What we call meditation is really mindfulness. There are so many meditation techniques that are available now on the Internet, and various teachers teach different styles because that’s the way teaching is; it depends on words. No two teachers are going to sound exactly the same. Is how you hear me and receive what I’m saying going to be exactly the same from one person to the other? I doubt it. But reflecting like this isn’t about whether what I’m saying is right or wrong, or about you trying to believe what I’m saying is right, or prove I’m wrong. It’s an invitation, an encouragement to reflect on the reaction that you’re having as individuals at this present moment. Whatever the emotional state or mood that arises – it’s like this. Whether it is right, wrong or a mixture, is not the issue. It is the way it is. When I talk about Dhamma, it’s the reality of the way it is.
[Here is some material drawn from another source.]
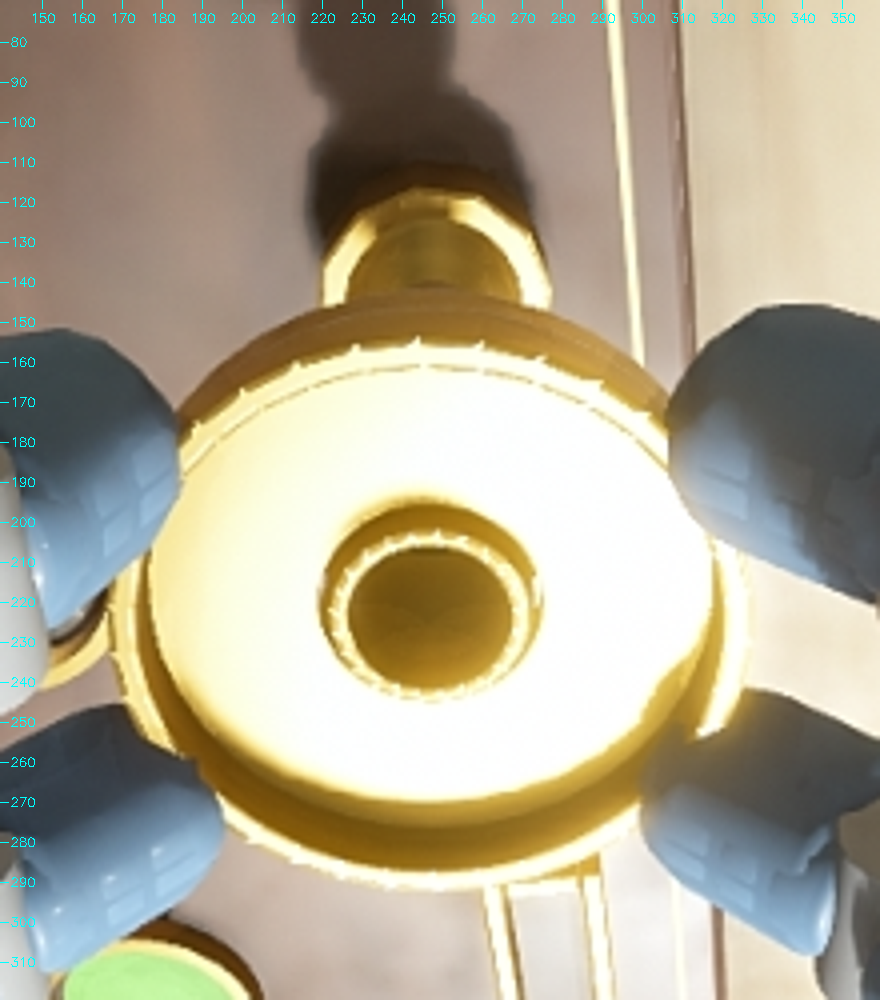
Religion is a kind of outer surface of everything. It’s the skin of the fruit, not the juice or pulp, but the external surface. Religions are like the many kinds of fruit available. Some people prefer one over another, but that doesn’t make one better than the other. It’s just the way things are. Nobody’s going to demand that we feel the same and agree on the one fruit that we all find delicious. That’s what tyranny is: ‘You have to believe what I believe, what I say.’ So much of religious teaching gets blocked off by doctrines, things you have to believe in order to be a functioning member of a particular group. Belief is grasping concepts that you are attracted to, or that you are interested in. Or maybe you’re not interested in it but you’re told that if you don’t believe in a certain way you’re a sinner, there’s something wrong with you, that you’re an apostate and have to leave the group.
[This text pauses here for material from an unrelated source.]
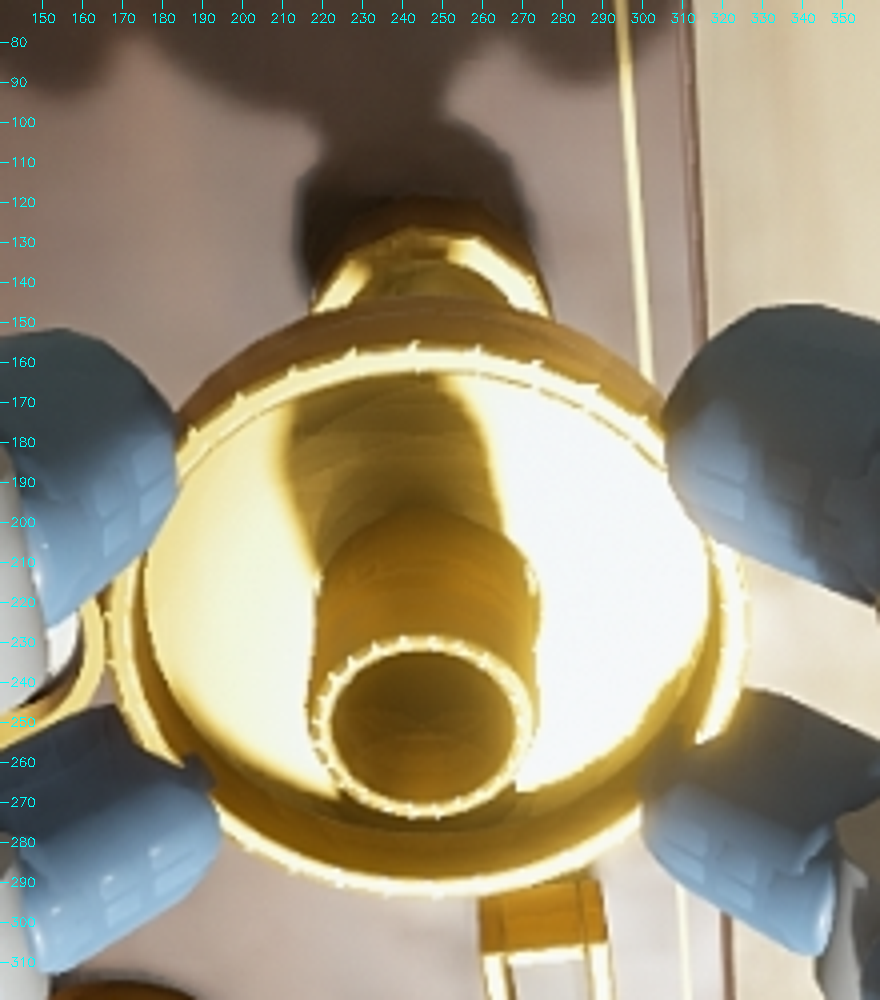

But that’s not reflecting on the way it is; that’s just a form of tyranny where one person determines what a group has to believe in without question. That’s one reason why Christianity broke up into so many different kinds of groups, because people had different takes on the basic teachings and history of the Christian religion. Buddhism also can be caught in just believing in Tibetan Buddhism, Zen Buddhism, Korean Buddhism, Thai Buddhism or Theravada Buddhism. We can all feel that the particular form we’ve chosen is better than the rest. Reflect on that. This feeling of ‘What I have is better than what you have’ is a feeling; words and feelings that arise and cease. That’s the very nature of all languages – it’s all words. 
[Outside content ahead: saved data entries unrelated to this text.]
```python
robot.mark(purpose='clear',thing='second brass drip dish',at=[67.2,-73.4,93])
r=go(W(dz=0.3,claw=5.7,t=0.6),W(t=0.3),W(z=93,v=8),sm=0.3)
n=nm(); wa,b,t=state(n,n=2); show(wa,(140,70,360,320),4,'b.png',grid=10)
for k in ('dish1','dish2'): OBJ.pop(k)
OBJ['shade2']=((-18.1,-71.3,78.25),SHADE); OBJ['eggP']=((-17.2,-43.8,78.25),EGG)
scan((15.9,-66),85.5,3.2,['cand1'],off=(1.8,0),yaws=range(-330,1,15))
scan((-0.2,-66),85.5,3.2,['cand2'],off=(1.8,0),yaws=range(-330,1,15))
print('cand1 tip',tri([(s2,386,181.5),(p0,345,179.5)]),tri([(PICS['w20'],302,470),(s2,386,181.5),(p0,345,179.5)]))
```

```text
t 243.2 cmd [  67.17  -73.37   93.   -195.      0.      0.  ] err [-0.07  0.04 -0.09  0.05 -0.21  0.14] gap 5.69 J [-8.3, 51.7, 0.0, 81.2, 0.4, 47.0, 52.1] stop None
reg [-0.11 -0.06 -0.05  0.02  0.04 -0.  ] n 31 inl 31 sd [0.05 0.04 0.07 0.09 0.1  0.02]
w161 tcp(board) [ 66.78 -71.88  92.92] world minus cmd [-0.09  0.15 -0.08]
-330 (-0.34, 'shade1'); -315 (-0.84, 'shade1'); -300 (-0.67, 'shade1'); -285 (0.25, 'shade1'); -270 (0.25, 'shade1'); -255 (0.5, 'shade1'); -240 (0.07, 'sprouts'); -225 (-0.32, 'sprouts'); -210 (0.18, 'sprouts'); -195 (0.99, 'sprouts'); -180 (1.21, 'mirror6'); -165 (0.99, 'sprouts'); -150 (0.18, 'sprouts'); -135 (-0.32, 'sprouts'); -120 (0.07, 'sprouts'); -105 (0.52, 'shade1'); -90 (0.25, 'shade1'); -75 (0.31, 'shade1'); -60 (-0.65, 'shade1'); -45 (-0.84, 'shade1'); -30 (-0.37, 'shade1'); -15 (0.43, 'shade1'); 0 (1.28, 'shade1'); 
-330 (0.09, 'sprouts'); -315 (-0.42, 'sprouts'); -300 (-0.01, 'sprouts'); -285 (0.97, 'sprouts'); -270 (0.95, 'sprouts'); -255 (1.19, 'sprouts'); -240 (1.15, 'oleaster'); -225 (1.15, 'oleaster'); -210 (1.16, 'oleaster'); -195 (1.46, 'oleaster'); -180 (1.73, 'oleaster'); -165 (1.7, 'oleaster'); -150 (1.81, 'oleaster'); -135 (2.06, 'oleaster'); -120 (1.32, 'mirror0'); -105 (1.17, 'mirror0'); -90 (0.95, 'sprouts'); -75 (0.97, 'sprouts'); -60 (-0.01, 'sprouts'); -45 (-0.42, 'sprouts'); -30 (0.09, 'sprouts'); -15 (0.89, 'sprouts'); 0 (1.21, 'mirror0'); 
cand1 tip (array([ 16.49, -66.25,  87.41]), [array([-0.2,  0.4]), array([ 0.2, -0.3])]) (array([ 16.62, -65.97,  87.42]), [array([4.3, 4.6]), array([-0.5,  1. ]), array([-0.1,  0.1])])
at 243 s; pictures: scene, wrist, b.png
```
No matter how high-minded or beautiful the word may be, or how mean, low or nasty it might be, the one thing in common that all words have is that they are saṅkhāras, they’re conditioned phenomena. And that’s why I always encourage you to listen to the words that enter your mind without judging them, because if you learn to just sit still in a quiet place for a while, then various thoughts, memories and concepts arise and cease. You’re not trying to control them, reasoning everything out logically or judging if they’re right or wrong, true or false. But it’s like this

This is reflecting on the nature of words – thoughts as they arise and cease – rather than trying to figure out what kind of thoughts you should think, or are wrong and bad and shouldn’t arise. If you have bad thoughts, you easily assume there’s some evil source in you, some devil trying to tempt you, or that you’re a bad person because a good person wouldn’t have evil thoughts. That’s conceptual proliferation. The mind goes around and around about right and wrong, good and bad.

I assume everybody here wants to be good. In the whole monastic form – in all religious forms – the ambition to be a good person is a common bond we share. But we can’t always have good thoughts. We are living in a community that has a structure to it that we all agree to: to surrender and live within the structure of the vinaya, the precepts. That’s an agreement that’s required to join the community of monks and nuns. All the vinayaprecepts are about right action and right speech, but not about right thought. Thought can be wrong, can be bad, can be evil, as well as good, the best, the highest possible thought you can think of at any moment. But you can’t sustain them. If you observe them, they arise and they cease. When you resist or try to suppress them, then you proliferate around them and blame somebody. Either you blame external sources – some kind of evil force in the universe is tempting you, is one way of expressing that – or think that someone in the sangha is trying to influence you in a negative way, or that you are just a bad person. But whatever take you have in regard to these bad or evil thoughts, it’s still the use of words, proliferating concepts that arise in your consciousness. 

When we take refuge in Buddha, Dhamma, Sangha – Buddha or Buddho means awakened consciousness. It’s not about trying to become or act like a Buddha. It’s not a show where we wear a costume trying to look like Buddhas, shaving our heads and wearing these robes. But it’s the external sign, the rind of the fruit, the surface that we can reflect on. The robe is that which always reminds you that you’re not a lay person anymore. 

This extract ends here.